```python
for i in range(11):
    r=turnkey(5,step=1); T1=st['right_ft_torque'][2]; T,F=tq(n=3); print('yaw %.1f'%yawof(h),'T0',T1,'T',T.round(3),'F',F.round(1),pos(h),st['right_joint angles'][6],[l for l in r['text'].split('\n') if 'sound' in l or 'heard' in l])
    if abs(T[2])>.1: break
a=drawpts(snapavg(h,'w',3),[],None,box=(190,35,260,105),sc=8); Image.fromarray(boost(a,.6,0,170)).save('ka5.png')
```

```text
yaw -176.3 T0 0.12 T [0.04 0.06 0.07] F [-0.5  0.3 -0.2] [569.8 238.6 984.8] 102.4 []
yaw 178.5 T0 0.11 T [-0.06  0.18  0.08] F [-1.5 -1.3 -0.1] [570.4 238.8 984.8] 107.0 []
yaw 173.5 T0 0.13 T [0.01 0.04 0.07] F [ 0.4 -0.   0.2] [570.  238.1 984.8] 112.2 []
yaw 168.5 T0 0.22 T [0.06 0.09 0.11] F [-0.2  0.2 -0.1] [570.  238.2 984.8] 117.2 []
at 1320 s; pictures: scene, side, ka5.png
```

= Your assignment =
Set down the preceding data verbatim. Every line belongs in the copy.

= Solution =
```python
for i in range(11):
    r=turnkey(5,step=1); T1=st['right_ft_torque'][2]; T,F=tq(n=3); print('yaw %.1f'%yawof(h),'T0',T1,'T',T.round(3),'F',F.round(1),pos(h),st['right_joint angles'][6],[l for l in r['text'].split('\n') if 'sound' in l or 'heard' in l])
    if abs(T[2])>.1: break
a=drawpts(snapavg(h,'w',3),[],None,box=(190,35,260,105),sc=8); Image.fromarray(boost(a,.6,0,170)).save('ka5.png')
```

```text
yaw -176.3 T0 0.12 T [0.04 0.06 0.07] F [-0.5  0.3 -0.2] [569.8 238.6 984.8] 102.4 []
yaw 178.5 T0 0.11 T [-0.06  0.18  0.08] F [-1.5 -1.3 -0.1] [570.4 238.8 984.8] 107.0 []
yaw 173.5 T0 0.13 T [0.01 0.04 0.07] F [ 0.4 -0.   0.2] [570.  238.1 984.8] 112.2 []
yaw 168.5 T0 0.22 T [0.06 0.09 0.11] F [-0.2  0.2 -0.1] [570.  238.2 984.8] 117.2 []
at 1320 s; pictures: scene, side, ka5.png
```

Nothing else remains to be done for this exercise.